Taking a bite into this book sized pressed dough ball, well, words fail to even crack at the easyness of the butter, sugar, flour slowly, but with clear articulation, beginning the digestion process.
The theme of the day pressed forward with this bite:
GET IT WHILE IT’S HOT….Not like anything ever tasted.
Next stop? Well, beer, naturally!
Beer! We visited Cantillon Brewery, the oldest brewery in Belgium that continues to use spontaneous fermentation. The ingredients are kept in any open air room in the winter and the yeast FROM THE AIR ferments the liquid. This family still uses organic cereals from the local region, and the result is a “wine beer” … a mixture called Lambic. The beer produced is authentically Belgium, called Guezue (Goo-useh).
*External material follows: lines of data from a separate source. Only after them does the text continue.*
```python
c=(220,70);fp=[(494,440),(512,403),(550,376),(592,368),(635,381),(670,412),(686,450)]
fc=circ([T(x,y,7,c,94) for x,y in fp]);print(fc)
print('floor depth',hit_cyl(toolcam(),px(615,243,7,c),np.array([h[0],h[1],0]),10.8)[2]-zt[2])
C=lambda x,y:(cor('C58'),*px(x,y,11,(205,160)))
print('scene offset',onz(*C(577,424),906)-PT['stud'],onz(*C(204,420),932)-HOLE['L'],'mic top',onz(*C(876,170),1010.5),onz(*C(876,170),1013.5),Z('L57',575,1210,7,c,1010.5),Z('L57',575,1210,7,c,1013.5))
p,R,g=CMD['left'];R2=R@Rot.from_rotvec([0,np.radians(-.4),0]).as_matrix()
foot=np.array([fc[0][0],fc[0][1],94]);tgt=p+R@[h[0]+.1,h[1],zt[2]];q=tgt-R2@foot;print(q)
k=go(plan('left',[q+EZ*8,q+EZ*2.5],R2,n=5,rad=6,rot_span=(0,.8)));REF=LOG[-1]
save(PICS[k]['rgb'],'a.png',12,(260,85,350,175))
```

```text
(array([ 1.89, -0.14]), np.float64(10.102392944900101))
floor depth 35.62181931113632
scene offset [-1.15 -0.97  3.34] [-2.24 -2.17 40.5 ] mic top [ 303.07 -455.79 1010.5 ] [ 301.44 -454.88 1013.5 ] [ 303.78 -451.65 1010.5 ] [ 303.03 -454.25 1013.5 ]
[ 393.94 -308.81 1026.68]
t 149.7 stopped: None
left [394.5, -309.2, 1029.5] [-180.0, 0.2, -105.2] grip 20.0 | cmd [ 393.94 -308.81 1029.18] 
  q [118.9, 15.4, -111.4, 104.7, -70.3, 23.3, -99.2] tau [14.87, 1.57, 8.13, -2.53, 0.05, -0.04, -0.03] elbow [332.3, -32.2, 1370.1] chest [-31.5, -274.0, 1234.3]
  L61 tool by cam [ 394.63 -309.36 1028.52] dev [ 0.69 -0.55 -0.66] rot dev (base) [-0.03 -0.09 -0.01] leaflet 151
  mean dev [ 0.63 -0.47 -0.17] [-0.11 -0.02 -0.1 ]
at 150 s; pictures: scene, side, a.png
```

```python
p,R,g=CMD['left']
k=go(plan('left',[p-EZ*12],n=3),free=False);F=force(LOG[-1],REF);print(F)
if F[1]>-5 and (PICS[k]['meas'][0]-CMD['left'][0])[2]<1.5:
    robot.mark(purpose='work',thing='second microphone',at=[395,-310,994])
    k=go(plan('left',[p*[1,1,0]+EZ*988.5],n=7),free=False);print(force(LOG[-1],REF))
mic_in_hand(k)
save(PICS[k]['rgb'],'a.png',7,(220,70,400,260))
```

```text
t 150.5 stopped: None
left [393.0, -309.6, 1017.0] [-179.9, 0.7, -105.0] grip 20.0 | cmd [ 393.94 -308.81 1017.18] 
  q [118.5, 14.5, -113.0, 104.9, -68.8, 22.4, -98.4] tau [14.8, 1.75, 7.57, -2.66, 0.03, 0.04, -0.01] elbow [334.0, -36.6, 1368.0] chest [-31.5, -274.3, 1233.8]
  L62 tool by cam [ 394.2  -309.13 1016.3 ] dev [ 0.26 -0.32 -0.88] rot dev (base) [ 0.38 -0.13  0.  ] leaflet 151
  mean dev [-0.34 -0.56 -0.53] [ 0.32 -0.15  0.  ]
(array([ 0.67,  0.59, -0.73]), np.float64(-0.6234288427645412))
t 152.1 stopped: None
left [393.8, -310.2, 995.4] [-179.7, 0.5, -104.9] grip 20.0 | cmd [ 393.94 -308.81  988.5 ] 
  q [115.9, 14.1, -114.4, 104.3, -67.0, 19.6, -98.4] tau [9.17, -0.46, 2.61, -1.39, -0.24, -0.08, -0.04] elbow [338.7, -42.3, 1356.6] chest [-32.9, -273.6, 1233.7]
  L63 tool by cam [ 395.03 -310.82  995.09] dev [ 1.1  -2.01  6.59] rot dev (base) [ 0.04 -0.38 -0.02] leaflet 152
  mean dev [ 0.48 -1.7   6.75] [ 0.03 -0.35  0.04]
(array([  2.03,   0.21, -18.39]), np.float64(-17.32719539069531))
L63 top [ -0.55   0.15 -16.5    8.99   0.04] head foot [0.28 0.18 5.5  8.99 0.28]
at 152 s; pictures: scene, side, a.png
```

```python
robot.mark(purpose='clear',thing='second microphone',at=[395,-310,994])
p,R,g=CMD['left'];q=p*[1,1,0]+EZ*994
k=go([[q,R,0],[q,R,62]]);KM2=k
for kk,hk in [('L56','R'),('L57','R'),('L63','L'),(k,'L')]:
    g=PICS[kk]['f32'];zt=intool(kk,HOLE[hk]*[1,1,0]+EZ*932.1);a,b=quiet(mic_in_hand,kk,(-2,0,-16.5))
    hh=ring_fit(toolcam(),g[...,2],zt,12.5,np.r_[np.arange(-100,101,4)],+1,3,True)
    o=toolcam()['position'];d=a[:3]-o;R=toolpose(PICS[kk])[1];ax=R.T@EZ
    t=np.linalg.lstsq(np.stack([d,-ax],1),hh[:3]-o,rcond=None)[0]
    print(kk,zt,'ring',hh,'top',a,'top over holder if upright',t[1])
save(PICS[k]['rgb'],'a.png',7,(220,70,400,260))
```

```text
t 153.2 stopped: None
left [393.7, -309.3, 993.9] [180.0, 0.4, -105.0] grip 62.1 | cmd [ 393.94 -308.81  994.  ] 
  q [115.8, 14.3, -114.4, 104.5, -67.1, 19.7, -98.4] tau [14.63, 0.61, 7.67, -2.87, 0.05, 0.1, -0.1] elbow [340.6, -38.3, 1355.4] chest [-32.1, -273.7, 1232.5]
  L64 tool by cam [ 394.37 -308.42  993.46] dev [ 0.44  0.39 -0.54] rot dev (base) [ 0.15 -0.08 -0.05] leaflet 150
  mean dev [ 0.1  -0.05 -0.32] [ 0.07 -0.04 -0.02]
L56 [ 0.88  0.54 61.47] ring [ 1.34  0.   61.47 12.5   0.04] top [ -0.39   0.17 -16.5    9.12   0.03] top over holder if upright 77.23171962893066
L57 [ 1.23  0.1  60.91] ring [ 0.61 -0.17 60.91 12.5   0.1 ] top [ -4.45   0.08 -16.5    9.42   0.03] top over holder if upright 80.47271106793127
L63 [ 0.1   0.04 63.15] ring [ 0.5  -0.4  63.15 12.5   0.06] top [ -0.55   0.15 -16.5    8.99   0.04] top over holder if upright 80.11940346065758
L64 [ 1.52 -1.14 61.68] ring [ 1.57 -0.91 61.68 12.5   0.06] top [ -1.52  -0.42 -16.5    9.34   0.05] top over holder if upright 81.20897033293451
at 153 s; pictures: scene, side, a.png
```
Tasting Notes: UM…don’t say this often, but YUCK! The overall effect is like apple cider vinegar with a hoppy undertone. Everyone around us looked happy and to enjoy it A LOT. Like a beer hall and all I was thinking was, WHAT THE HECK? Are these people already a little lit? Did my mouthwash ruin the flavor? Did the high of the waffle simply make everything else, taste…well, like it went bad? Can wine go bad? Can beer? Well, try it for yourself, because you have to at least once…and then put the glass down and move onto the next traveling experience…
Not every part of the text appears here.